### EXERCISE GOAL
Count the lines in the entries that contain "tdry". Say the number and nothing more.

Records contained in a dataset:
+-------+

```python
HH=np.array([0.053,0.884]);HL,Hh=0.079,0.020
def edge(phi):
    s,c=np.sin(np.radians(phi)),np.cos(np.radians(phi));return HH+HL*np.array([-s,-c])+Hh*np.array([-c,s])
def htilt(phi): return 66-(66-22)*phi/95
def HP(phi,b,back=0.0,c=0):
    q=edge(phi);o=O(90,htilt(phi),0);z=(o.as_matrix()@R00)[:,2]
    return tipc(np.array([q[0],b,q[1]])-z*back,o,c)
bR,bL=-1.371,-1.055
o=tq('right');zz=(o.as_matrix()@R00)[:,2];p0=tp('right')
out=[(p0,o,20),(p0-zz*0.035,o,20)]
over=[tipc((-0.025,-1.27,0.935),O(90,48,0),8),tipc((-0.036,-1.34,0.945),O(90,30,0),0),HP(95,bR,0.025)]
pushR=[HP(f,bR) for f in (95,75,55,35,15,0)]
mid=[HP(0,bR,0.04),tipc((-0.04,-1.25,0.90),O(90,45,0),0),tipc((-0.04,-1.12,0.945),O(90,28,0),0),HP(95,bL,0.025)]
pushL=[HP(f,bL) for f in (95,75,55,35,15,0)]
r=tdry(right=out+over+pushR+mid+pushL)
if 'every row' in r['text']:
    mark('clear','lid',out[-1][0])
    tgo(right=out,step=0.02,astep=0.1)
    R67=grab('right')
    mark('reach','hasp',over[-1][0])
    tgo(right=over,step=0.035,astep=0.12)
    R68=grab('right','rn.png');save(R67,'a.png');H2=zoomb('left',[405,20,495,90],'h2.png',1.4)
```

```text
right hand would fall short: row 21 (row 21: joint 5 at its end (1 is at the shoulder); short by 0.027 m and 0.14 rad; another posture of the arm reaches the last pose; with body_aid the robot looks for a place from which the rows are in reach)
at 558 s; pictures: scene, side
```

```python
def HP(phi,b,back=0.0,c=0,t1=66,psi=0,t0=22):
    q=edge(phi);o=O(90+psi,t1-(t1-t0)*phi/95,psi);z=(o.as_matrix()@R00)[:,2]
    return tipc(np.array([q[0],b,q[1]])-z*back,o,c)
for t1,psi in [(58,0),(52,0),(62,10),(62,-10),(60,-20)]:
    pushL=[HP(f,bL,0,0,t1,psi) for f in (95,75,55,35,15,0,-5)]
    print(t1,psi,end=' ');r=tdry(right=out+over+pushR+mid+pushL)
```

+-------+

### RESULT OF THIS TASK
2